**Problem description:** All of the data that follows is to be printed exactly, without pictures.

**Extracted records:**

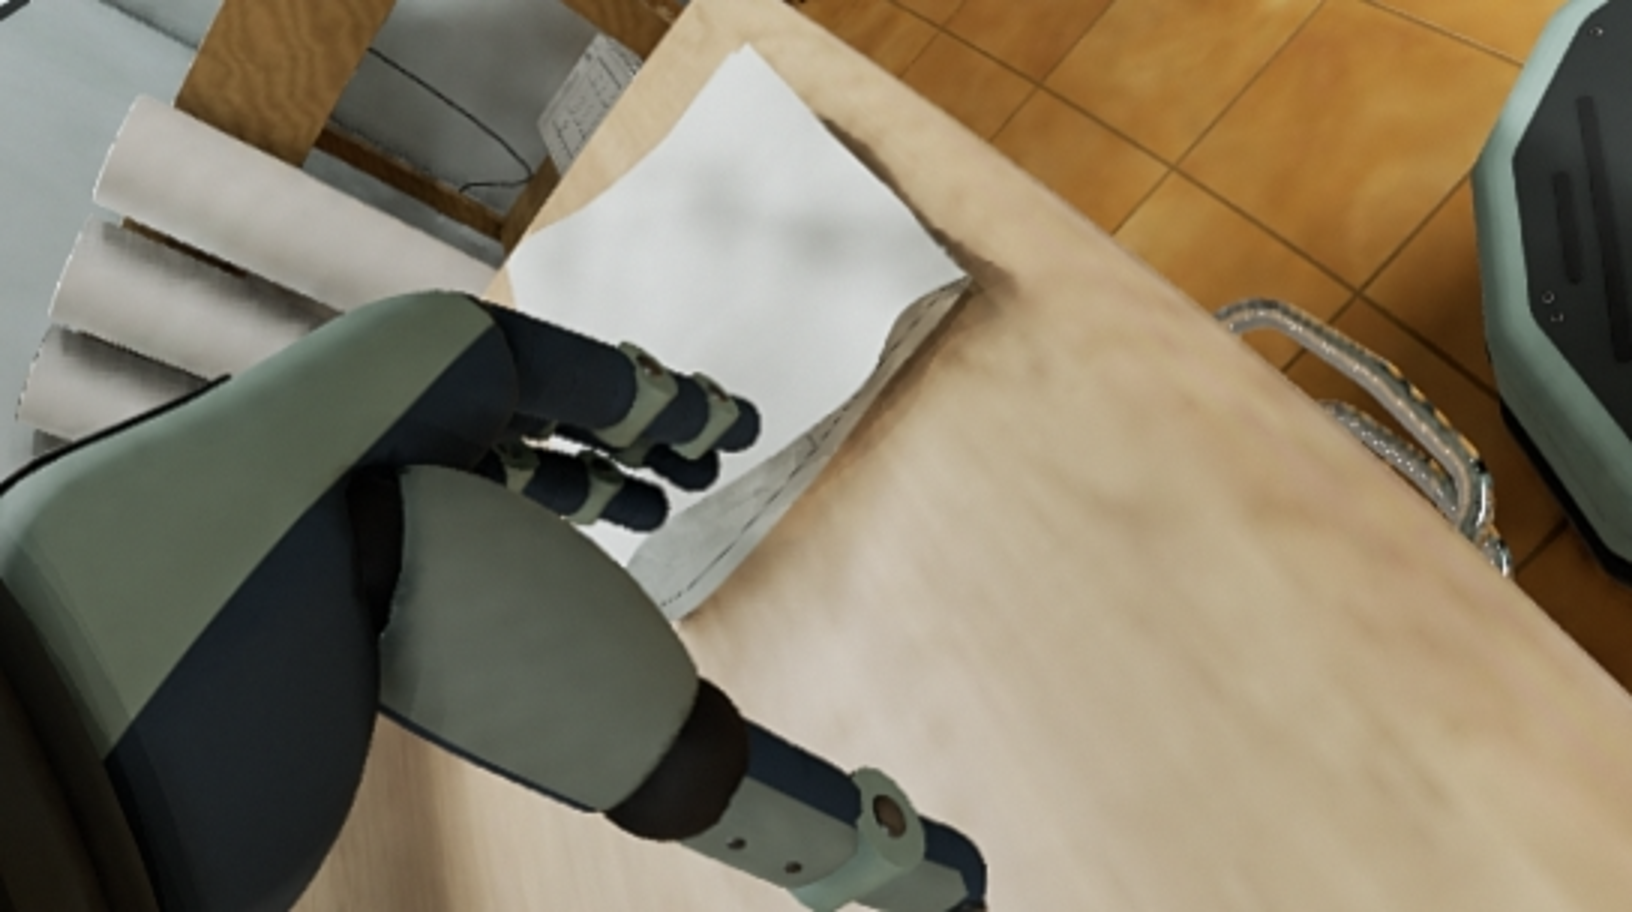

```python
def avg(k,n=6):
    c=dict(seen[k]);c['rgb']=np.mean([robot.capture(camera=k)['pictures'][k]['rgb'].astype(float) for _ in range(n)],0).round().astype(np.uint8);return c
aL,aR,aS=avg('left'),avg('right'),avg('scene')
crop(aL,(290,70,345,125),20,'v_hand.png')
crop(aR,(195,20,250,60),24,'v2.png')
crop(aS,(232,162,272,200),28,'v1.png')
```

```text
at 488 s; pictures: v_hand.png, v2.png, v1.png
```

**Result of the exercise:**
```python
def avg(k,n=6):
    c=dict(seen[k]);c['rgb']=np.mean([robot.capture(camera=k)['pictures'][k]['rgb'].astype(float) for _ in range(n)],0).round().astype(np.uint8);return c
aL,aR,aS=avg('left'),avg('right'),avg('scene')
crop(aL,(290,70,345,125),20,'v_hand.png')
crop(aR,(195,20,250,60),24,'v2.png')
crop(aS,(232,162,272,200),28,'v1.png')
```

```text
at 488 s; pictures: v_hand.png, v2.png, v1.png
```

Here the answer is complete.